Services like Micro.blog should spend more time telling everyone about features like “oh, by the way, we have a dedicated discovery page for posts about pizza“. 🍕
That kind of pitch and I would have signed up for an account 2 years ago.
Here I am discovering new things though.
I got here because of a series of articles. I started reading “Twitter to decentralize… something” after having it open in a tab for a few days. And while I nodded along to that quite a bit, there was a link to another post titled “Open gardens” that I really nodded along to.
The issue isn’t that Twitter doesn’t care. It’s instead a design flaw in the platform. Because tweets don’t exist outside of Twitter, when you’re banned from Twitter, you need to start over with a new format or on a new social network. For this reason, and because their business depends on a large user base, Twitter is hesitant to throw anyone off their service. They’re unwilling to tend the garden for fear of pulling too many weeds.
– Manton Reece, Open gardens
That paragraph had me hooked, but it still wasn’t until the middle of the post when the author mentioned the Micro.blog Kickstarter that I connected the dots to whom I was reading. Paragraphs like those are the gotchas when you’ve heard about a service but haven’t paid enough attention and now you know you really should check it out.
It’s not over.
At the end of that article was a link to yet another, “The way out“, linked to as “the way forward“, an exceptional play on title and URL that caused me to open the link twice because I wasn’t sure I had clicked the right thing.
This one talks more about Micro.blog in the context of content ownership and hones in on a good difference between it and things like Mastadon: (emphasis mine)
Mastodon helps by encouraging smaller social networks, distributing the task of moderation, but doesn’t prioritize content ownership. An account on an instance like Mastodon.social has no more ownership of its content than an account on Twitter. Both let you export your data but both live at someone else’s domain name.
– Manton Reece, “The way out“
A link then drops to “Starting a new photo blog“. At this point I’m thinking to myself how excellent of a series of perfectly placed links this has been because here I am on blog post four and I’ve read every post and often when this happens those tabs sit unread for weeks!
That post is great and it was cool to see how easy it is to import past Instagram posts into Micro.blog using the MacOS app. There’s also a nice looking Sunlit app for iOS that I won’t be able to use, but I’m definitely interested in giving this all a shot.
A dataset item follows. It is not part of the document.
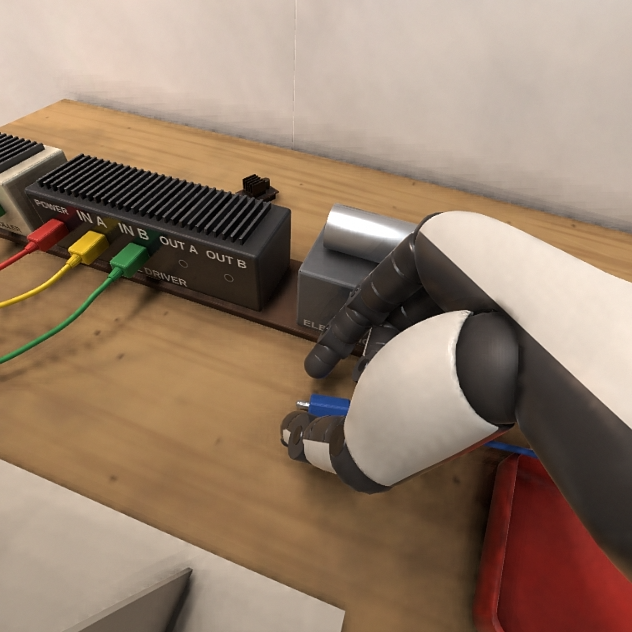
When I left Instagram, one of the final triggering events was my discovery of the open-source and hosted service pixelfed. I setup an account and immediately declared it was the replacement I would use. I posted a few photos, followed a couple people, added the site as a home screen bookmark so that it would be app like, and then…
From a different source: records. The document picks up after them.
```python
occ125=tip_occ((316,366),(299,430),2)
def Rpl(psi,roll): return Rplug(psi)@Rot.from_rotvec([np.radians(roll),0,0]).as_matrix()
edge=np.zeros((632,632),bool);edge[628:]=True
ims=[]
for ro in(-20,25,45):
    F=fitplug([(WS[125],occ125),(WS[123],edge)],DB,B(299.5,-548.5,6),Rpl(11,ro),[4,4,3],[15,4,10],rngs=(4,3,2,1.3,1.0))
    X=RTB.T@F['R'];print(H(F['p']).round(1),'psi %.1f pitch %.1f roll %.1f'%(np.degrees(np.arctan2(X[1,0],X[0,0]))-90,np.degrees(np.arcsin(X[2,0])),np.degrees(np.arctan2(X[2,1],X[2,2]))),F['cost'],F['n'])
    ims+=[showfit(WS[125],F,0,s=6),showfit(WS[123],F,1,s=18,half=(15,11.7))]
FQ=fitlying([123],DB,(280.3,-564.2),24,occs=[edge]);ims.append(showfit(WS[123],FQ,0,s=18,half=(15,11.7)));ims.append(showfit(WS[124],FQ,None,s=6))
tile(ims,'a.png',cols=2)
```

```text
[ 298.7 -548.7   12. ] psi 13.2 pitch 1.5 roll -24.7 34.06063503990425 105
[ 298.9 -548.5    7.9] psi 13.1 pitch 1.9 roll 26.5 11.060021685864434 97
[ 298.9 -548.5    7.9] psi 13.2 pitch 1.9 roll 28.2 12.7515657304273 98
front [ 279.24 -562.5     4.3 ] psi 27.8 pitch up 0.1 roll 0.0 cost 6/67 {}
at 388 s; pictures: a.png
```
Forgot to login after a few days.
The browser cookies expired and I had to login again, and I had that ownership question poking in my brain—If I start adding photos here, how long will it be before I have to move them somewhere else.
Still a little upset about URL shorteners in general and especially 2009, the year I used tr.im for everything 😞
Me, on Twitter a few weeks ago
Of course there’s more history.
Way way back in 2009, Posterous (post.ly) was a thing. A year before Instagram came around, a lot of people had photo blogs and Posterous made it easy to post via email or web. In 2012, the team was acquired by Twitter, and in 2013 the service was shut down.
A custom domain at Posterous made it easy for me to move to self hosted with working post.ly 301 redirects. Happy for that. Own your stuff.
Me, on Twitter almost 7 years ago
Luckily, Posterous was cool in that you could point a domain of your own to your account so that jeremys.posterous.com
was really posterous.jeremyfelt.com
. When they shut down, I was able to export all of my data and have control over the redirects. I imported everything into WordPress, setup redirects to posts and now I can still go back and see how absolutely horrid a Blackberry Pearl’s camera was 10 years ago.
Here we are several years later.
Even though I’ve seen how these cycles go, I’ve published a whole bunch of content so that if I move it somewhere else, I break every reference to it.
Instagram was never web friendly anyway, so there are barely any references—you couldn’t even link to photos within the app.
Twitter, on the other hand—even though it’s perfectly fine to treat it as an ephemeral stream and just delete it all—has also been a log of work, feelings, annoyances, experiences, and all kinds of junk that becomes fun to look back at every once and a while.
That’s going to suck when Twitter shuts down or everyone stops using it.
So. I should learn that lesson a bit here while also being open to trying new hosted services that seem to be driven by good people. I setup a Micro.blog account and pointed a sub-domain at it. Thanks to my HSTS configuration on this root domain (jeremyfelt.com
), I need to wait just a bit… 🛌
Ok. I’m back to finish the post, and only two weeks later!
It was getting late and I had to request an HTTPS certificate for micro.jeremyfelt.com
from the Micro.blog team. Manton actually replied early the next morning and had the cert and domain all configured for me. I also received a very welcoming set of replies to my first post from the Micro.blog community. All great touches!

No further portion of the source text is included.